There is an alternative, namely insurance. In fairness to the MDU, it does offer such products to its members as an alternative to traditional discretionary indemnity, although it is not compulsory. The MDU acts as an intermediary for cover issued by Converium Insurance (UK) Limited. The MDU’s literature states that this provides, in the event of a claim against a member for clinical negligence, up to £10M indemnity for any one claim, and the total of all claims annually, as long as the claim falls within the terms and conditions of the policy. The cover is provided on a “claims made” basis – in other words it covers claims incurred while the individual was a member of the MDU which were reported while the policy was still in force.

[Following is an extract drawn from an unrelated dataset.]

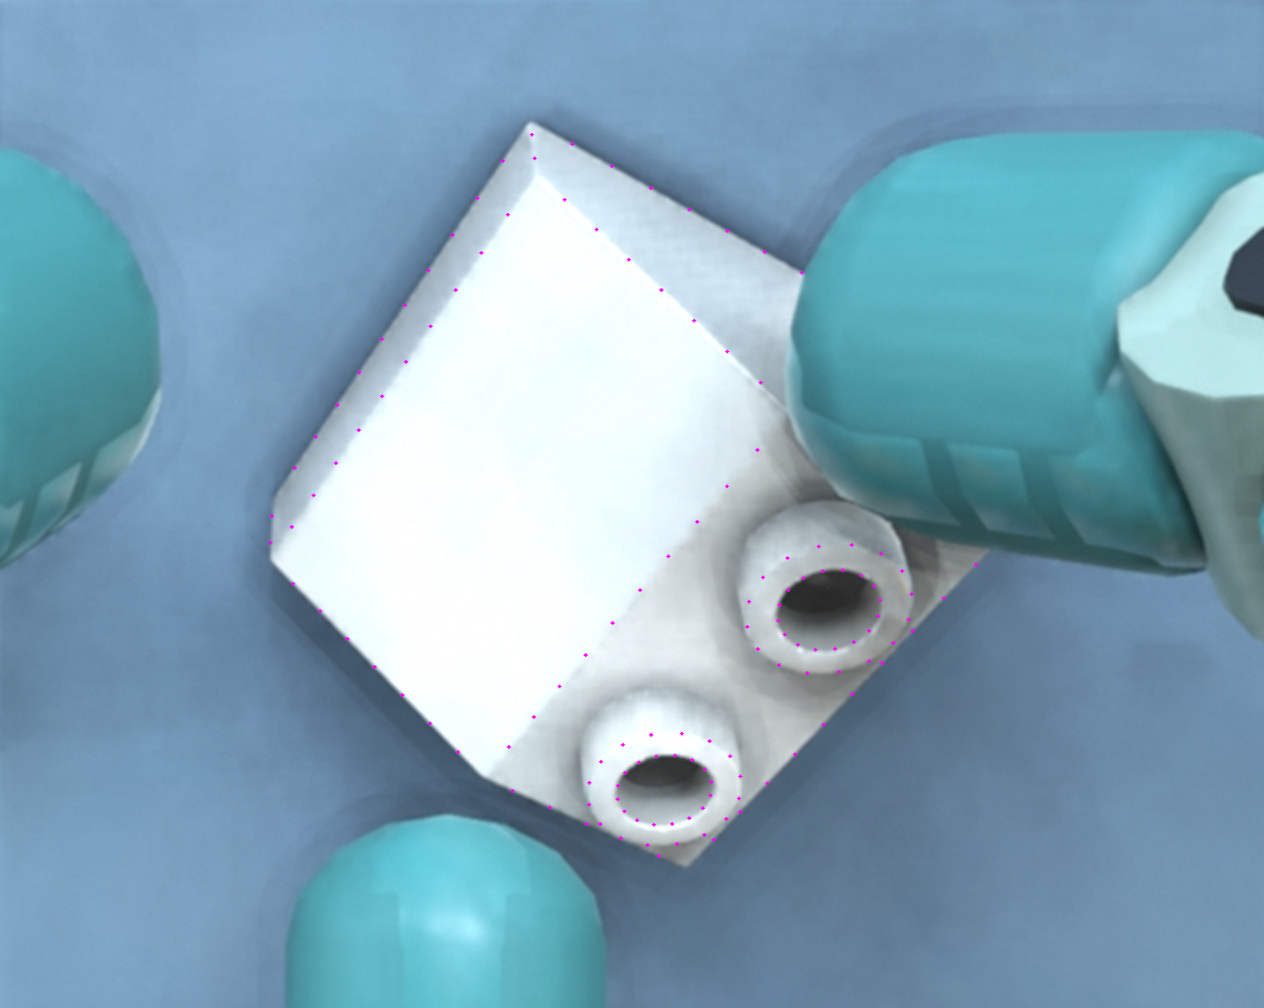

So there appears to a strong case for making professional indemnity insurance compulsory in the private healthcare sector. In that regard, we are lagging behind other jurisdictions. For example, in Australia, under the Medical Indemnity (Prudential Supervision and Product Standards) Act 2003, all clinical indemnity must be provided on an insured basis, and further it must be provided by a general insurer authorised by the Australian Prudential Regulatory Authority (“APRA”).

Dr Peter Ellis

Lamb Chambers



[1] See Medical Defence Union Ltd v Dept of Trade [1980] Ch 2. Something not quite the same (or as good) as an insurance contract, where there is a contractual right to an indemnity if the circumstances fall within the scope of the policy, and the terms and conditions of the policy have been met. A discretionary indemnity means that whenever a claim is notified, the defence union has a discretion as to whether it indemnifies the member or not. The member has no more than the right to have his request fairly considered. 

[2] R v Medical Defence Union Ltd ex parte Moreton [2006] EWHC 1948 (Admin).